The party whose estate accrued by the smaller amount will then have a claim against the other party’s estate for half of the difference in accrual: therefore R100 000.

The accrual will consequently be divided equally (R300 plus R100 000 = R400 000 for the one party and R500 000 less R100 000 = R400 000 for the other party in the marriage).


Certain assets are excluded from the accrual in terms of the Matrimonial Property Act. These include, for example, the following:
  • An inheritance received during the duration of the marriage;
  • Donations made between the parties during the duration of the marriage;
  • Assets explicitly excluded in terms of the conditions of the marriage contract.
Although each marriage partner may bequeath his or her separate estate at his or her discretion, it should be borne in mind that in terms of the accrual system the other party may have a claim that will have to be finalised before the testamentary distribution can take place.

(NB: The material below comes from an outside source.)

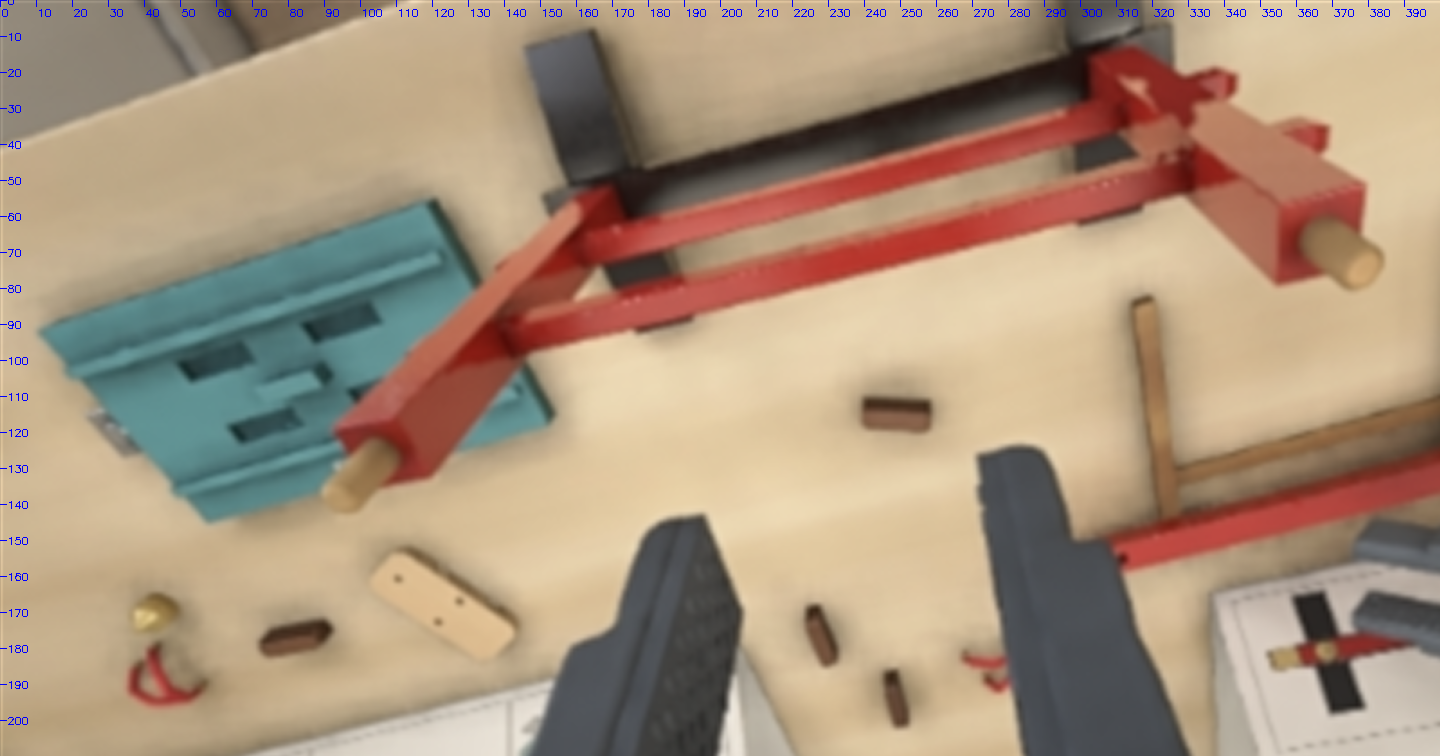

The legal consequences of a marriage out of community of property, with accrual can accordingly be summarised as follows: 
  • all assets and liabilities of the spouses are generally kept separate from one another and only the accrual is shared.
  • Spouses do not require each other’s consent when entering into certain transactions, as is the case in the marriage in community of property and of profit and loss.
  • The estate of the other spouse is protected from insolvency.
  • Upon death of either spouse the deceased spouse’s estate is administered, without affecting the surviving spouse’s estate. 
It is also important to note that the testator could be prevented from bequeathing his estate as he wishes if, after settlement of all claims, there are not sufficient assets or funds in his estate to carry out his wishes.

In Conclusion, while an Antenuptial Contract seems like a thorn in your side amidst all the wedding arrangements, it is a vital step in starting a marriage. It is wise to plan for the future and to make your attorney aware of what your goals are when entering into marriage where the well-being of our spouse may be affected as a result. We always pride ourselves in drafting contracts which are tailored to the exact needs of our clients.